A course in TCP/IP
networking
Part 1: Numerical
bases
http://www.cut-the-knot.org/binary.shtml
Computer networks using the TCP/IP protocols are the basis of the Internet and therefore of modern advances in communications and commerce. For this reason, working knowledgably with computers now requires understanding the TCP/IP protocols and how networks and subnets are organized. The main TCP/IP network protocol - the IP address - is based on mathematical groupings of 32 bits divided into network and host portions of the address. The network portion of the IP address allows packets of information to be delivered to networks, which are groups of computers connected together and able to communicate directly to each other; the host portion of the IP address allows those packets to be recognized by the correct destination system.

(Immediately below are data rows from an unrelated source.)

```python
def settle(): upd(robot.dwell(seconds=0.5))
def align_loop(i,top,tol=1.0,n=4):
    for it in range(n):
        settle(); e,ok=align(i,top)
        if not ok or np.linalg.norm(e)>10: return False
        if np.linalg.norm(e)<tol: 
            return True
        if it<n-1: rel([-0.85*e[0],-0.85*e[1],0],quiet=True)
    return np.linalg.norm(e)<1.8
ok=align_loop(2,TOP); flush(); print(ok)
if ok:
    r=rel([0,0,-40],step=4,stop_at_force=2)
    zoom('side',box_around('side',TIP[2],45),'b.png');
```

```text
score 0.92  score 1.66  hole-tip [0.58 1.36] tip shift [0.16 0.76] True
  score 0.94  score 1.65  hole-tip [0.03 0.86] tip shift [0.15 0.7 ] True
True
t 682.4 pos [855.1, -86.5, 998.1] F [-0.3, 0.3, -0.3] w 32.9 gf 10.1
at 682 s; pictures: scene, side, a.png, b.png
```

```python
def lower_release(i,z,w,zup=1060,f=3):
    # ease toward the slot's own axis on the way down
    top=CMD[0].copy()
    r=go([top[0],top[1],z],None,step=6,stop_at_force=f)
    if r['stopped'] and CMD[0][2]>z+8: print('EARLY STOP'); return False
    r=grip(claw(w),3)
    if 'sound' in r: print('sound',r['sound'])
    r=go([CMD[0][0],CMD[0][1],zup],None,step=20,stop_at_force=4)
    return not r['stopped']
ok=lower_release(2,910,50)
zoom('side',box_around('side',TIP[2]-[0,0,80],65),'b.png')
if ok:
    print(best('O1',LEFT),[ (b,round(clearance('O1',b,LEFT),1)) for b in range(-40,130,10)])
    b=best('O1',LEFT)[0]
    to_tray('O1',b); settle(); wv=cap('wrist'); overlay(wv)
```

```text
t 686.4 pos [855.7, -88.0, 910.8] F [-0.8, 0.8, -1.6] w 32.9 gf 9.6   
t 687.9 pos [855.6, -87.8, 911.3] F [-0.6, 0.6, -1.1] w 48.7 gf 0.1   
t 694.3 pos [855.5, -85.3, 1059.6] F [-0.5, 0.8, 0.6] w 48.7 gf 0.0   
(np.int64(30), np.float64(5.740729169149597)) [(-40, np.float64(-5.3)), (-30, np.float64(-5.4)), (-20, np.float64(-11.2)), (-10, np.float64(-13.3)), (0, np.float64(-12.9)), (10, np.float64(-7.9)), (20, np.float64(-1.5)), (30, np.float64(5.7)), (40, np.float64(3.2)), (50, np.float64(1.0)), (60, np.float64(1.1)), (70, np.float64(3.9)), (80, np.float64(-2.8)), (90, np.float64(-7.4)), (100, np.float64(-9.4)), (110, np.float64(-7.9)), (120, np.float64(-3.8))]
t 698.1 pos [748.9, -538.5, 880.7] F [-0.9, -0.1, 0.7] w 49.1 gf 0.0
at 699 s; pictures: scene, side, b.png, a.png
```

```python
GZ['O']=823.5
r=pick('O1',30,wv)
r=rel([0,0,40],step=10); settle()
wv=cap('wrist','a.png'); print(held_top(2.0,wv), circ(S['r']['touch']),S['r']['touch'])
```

The mathematics of networking is very simple, but translating that simplicity into a form humans can understand and work with adds considerably to its complexity. This course covers practical TCP/IP networking and provides exercises in the basic mathematics required to understand networking. This first part of the course discusses numerical bases.
Numerical Bases - An
Introduction
Historically, most simple societies counted using base 5, as did agrarian Western society up to the early years of the 20th century, because base 5 works extremely well with simple human life and with human perception. Base 5 counts in ones up to five ones, at which point those five ones are recounted as one group called a “hand.” Once a “hand” is reached, counting resumes at one hand and one. Using the left hand to keep track of “hands” and the right hand to keep track of ones, in base 5 it is possible to count to 30 on the fingers using only two human hands.
Modern Western society counts in base 10, the familiar base learned in school and used in most, but not all, transactions requiring numbers. We also use base 12, base 20 and base 60 in everyday life. Like all numerical bases, base 10 has advantages and disadvantages. It works moderately well with human perception and very well for written commercial and scientific applications. It does not work well with computers.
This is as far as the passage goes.